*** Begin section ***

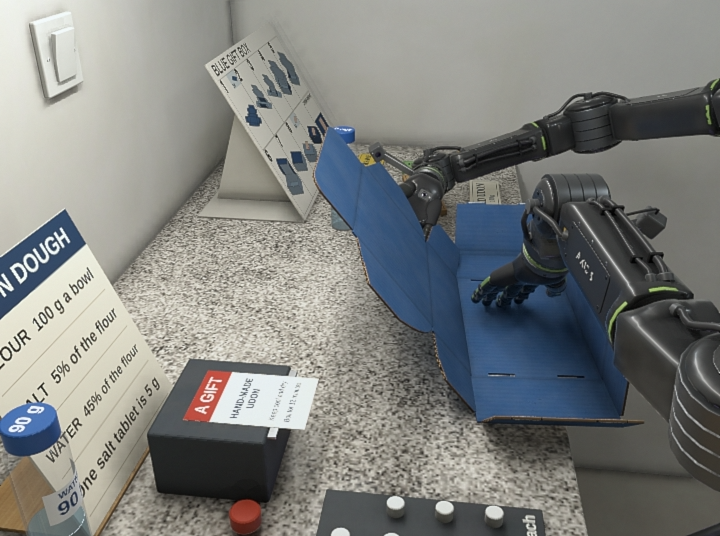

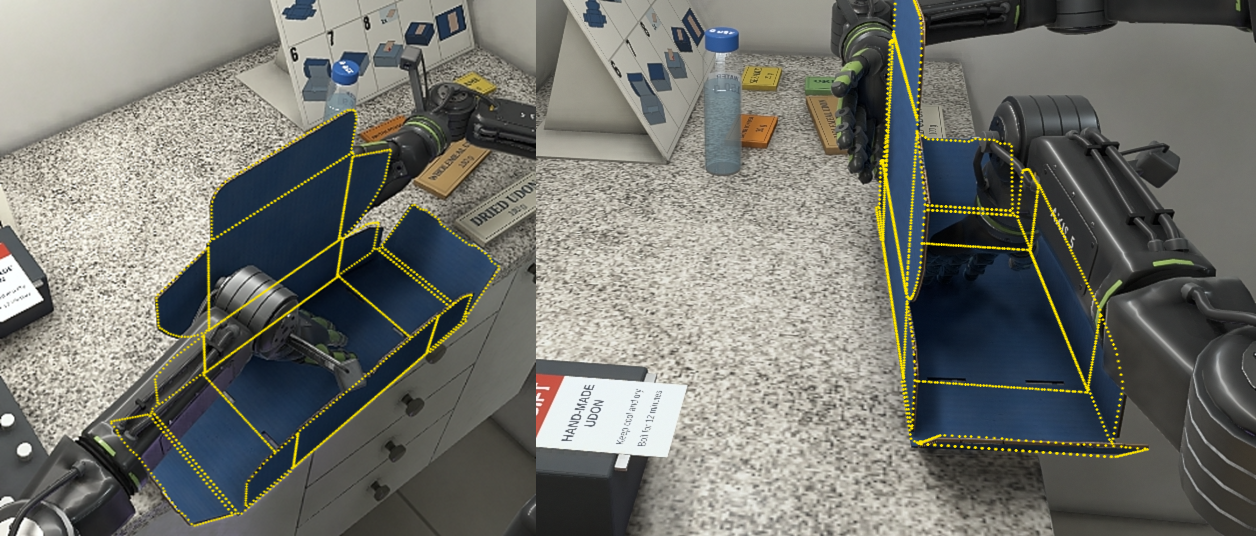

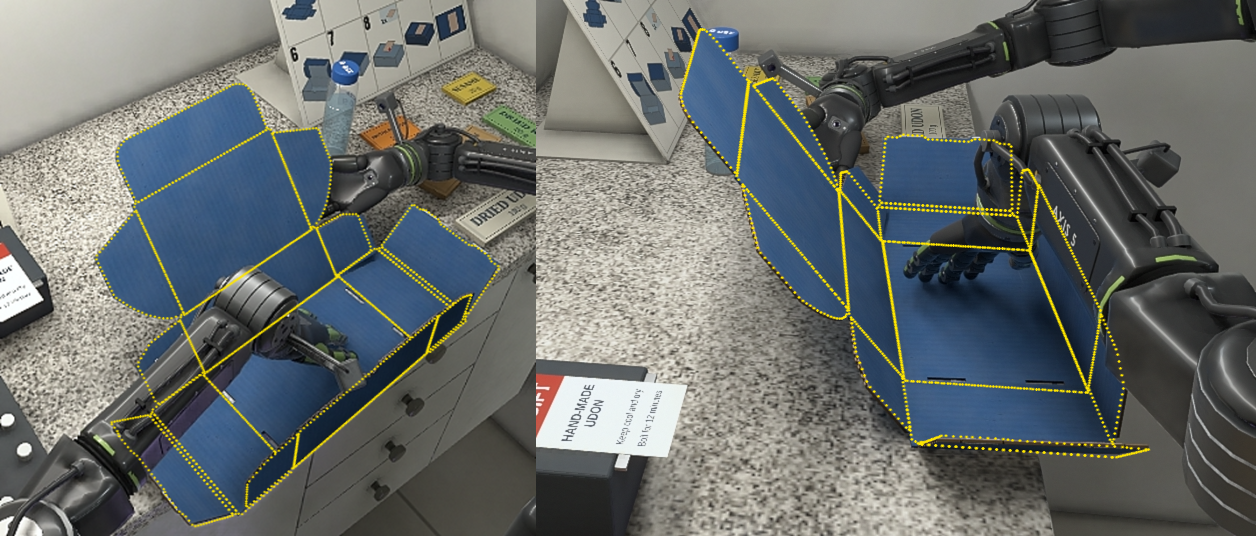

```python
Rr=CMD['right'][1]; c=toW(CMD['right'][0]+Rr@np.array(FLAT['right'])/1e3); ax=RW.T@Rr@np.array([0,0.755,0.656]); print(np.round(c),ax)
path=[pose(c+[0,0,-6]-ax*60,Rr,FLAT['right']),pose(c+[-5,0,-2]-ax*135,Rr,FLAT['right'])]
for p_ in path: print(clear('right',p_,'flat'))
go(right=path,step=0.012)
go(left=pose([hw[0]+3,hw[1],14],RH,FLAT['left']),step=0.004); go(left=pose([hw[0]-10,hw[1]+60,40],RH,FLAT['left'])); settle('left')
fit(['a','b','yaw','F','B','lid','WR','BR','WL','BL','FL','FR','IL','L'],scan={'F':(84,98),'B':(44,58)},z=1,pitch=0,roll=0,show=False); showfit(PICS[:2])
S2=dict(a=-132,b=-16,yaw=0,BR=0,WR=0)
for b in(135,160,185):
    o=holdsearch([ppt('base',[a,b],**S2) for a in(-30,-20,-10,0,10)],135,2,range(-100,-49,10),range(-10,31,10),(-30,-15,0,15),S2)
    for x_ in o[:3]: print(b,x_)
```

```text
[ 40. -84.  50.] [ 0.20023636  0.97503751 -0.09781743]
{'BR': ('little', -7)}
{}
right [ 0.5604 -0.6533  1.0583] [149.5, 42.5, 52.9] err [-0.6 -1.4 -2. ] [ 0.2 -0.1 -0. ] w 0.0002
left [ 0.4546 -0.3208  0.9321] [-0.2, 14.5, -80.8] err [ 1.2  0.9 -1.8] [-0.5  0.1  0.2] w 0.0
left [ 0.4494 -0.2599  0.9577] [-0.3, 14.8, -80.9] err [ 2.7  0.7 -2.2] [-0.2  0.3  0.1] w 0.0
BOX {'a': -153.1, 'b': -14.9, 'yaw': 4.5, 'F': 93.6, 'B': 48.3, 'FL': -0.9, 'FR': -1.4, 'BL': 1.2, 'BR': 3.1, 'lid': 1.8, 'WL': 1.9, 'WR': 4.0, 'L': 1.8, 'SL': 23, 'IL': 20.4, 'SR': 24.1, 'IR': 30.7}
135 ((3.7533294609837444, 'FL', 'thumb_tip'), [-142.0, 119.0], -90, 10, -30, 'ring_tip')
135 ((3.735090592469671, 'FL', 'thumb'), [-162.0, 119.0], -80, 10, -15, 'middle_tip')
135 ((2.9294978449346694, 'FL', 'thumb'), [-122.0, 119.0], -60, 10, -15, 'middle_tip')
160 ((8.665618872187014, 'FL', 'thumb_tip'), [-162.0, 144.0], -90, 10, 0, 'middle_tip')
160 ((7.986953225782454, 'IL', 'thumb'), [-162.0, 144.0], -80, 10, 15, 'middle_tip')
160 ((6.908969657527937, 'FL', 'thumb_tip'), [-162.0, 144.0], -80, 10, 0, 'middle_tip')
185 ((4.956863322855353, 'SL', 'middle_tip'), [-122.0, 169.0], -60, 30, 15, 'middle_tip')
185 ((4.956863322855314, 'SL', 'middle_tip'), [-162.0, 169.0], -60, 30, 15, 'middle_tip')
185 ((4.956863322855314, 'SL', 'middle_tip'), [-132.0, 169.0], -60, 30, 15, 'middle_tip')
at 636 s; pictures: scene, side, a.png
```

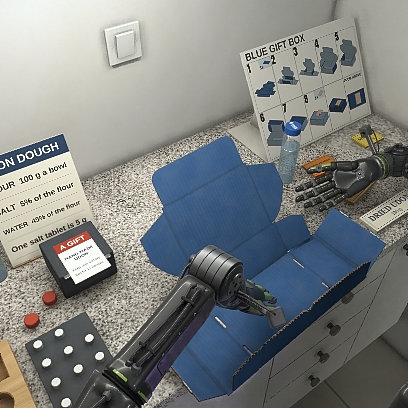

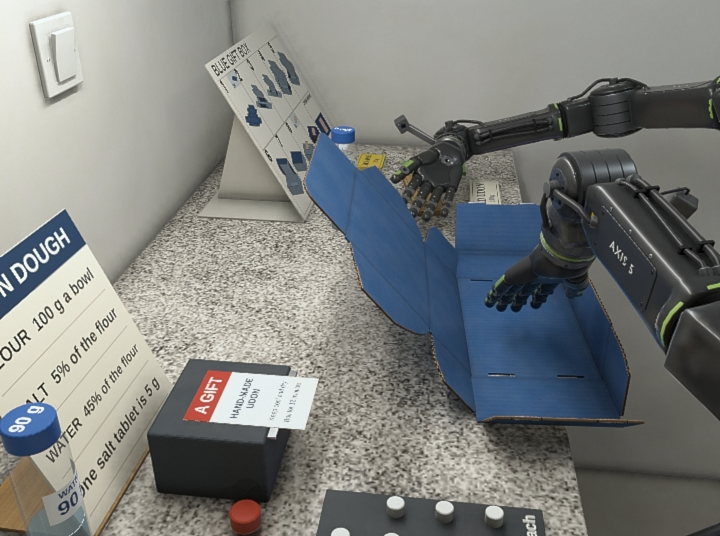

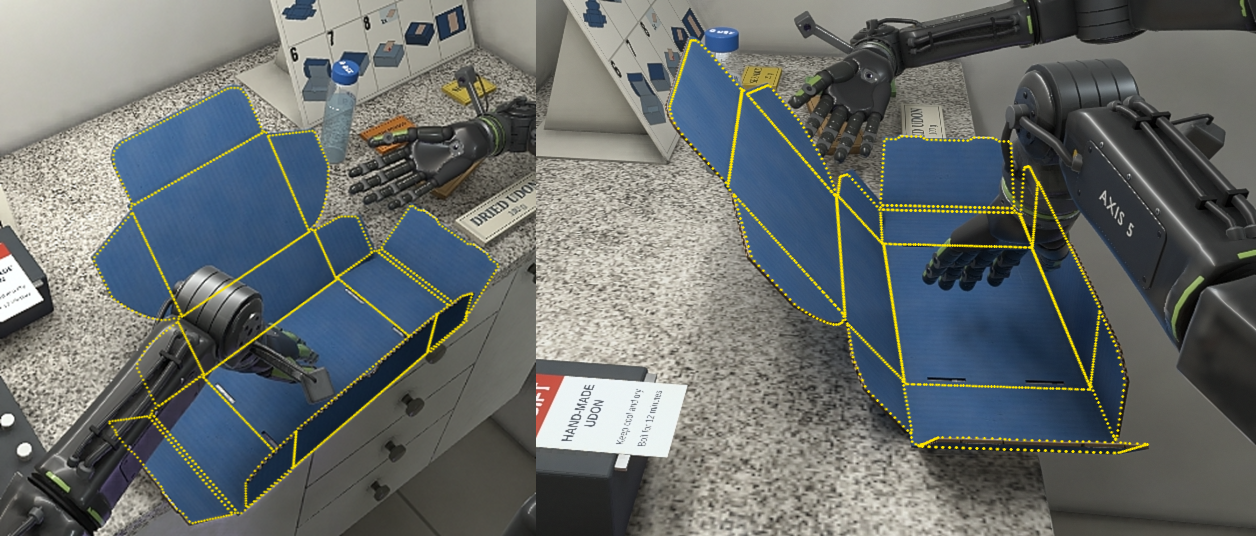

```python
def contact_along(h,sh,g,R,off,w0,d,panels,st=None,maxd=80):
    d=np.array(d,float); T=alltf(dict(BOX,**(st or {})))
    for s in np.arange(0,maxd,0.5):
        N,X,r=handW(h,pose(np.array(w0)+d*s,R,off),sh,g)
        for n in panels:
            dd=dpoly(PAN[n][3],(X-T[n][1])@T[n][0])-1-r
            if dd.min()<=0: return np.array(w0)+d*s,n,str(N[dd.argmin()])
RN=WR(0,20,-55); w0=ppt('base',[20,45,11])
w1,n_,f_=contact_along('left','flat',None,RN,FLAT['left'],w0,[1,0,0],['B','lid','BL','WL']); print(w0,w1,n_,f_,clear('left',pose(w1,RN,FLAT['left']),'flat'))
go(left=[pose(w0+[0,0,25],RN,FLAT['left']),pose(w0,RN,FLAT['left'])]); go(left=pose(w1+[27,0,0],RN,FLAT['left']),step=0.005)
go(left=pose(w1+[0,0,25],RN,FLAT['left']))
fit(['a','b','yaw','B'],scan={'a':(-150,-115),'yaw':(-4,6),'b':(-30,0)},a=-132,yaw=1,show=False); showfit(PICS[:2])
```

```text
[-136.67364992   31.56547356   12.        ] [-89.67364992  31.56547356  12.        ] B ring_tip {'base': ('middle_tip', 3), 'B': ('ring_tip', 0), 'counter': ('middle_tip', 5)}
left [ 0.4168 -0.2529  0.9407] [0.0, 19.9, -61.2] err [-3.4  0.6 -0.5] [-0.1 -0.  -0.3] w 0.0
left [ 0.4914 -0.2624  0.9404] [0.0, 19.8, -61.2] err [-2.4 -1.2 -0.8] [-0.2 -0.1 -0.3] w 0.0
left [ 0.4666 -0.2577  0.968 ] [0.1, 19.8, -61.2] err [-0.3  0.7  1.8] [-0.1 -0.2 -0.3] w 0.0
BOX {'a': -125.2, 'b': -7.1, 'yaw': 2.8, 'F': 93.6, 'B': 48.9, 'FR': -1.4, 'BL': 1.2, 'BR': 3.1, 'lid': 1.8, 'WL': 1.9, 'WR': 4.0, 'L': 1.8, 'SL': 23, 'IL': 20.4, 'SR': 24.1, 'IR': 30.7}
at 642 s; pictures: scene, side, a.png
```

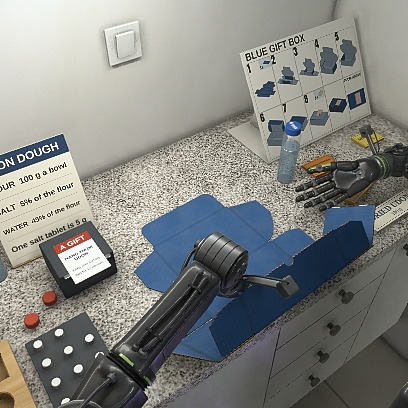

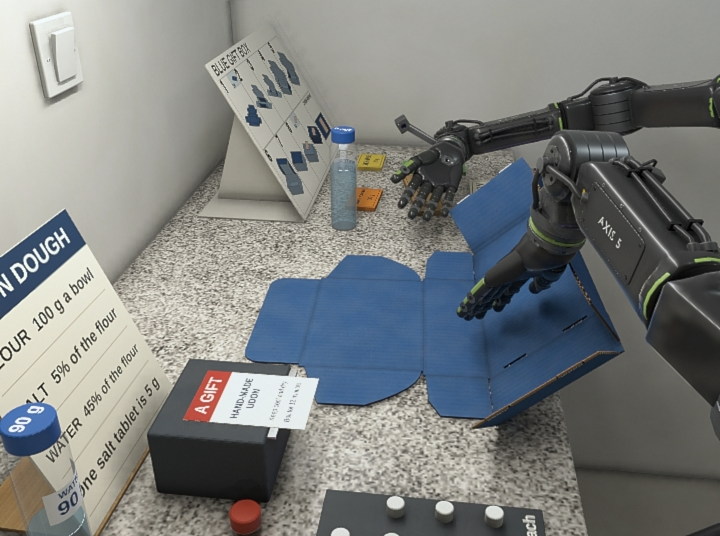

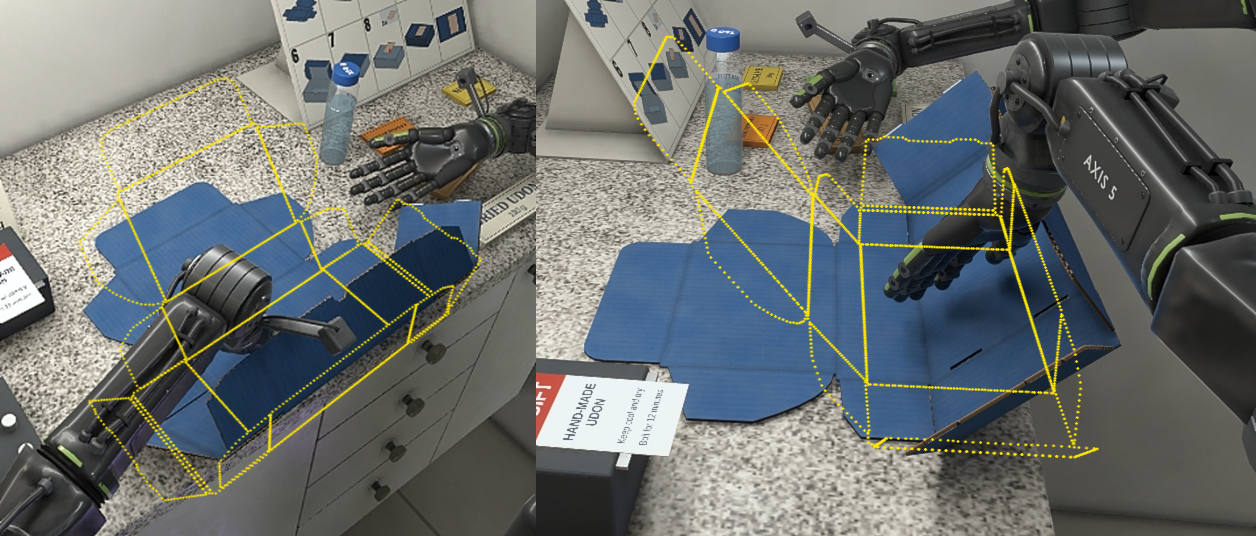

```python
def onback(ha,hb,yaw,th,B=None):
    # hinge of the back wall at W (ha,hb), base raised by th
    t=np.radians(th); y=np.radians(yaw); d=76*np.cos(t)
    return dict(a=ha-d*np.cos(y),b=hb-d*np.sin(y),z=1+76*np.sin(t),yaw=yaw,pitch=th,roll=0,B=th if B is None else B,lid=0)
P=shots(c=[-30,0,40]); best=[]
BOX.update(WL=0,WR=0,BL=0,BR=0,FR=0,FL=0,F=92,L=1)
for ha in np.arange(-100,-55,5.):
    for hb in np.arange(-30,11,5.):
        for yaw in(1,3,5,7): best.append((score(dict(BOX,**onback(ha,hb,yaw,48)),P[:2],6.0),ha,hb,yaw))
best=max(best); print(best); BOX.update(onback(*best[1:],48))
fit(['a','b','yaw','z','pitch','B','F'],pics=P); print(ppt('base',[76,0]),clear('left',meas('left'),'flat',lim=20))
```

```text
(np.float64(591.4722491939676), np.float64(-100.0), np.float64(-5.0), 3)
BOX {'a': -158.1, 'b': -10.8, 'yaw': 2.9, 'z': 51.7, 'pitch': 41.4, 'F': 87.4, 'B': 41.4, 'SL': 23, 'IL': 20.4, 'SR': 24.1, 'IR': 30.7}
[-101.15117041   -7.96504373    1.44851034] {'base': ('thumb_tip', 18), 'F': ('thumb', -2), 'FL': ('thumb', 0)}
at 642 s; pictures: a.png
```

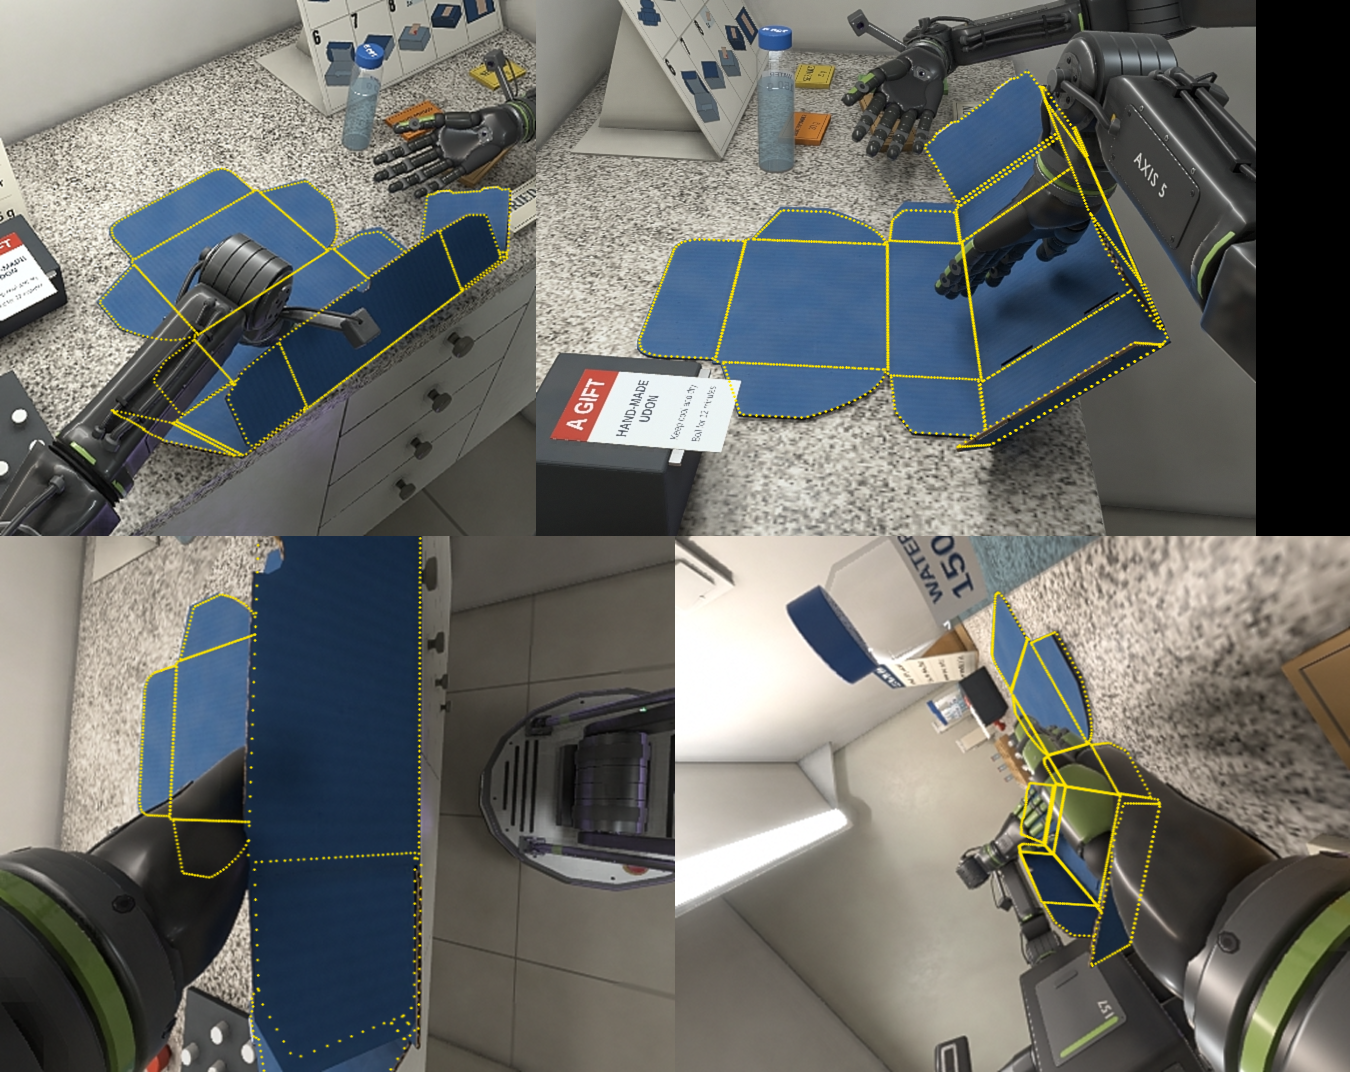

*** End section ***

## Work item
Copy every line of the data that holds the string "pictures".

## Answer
at 636 s; pictures: scene, side, a.png
at 642 s; pictures: scene, side, a.png
at 642 s; pictures: a.png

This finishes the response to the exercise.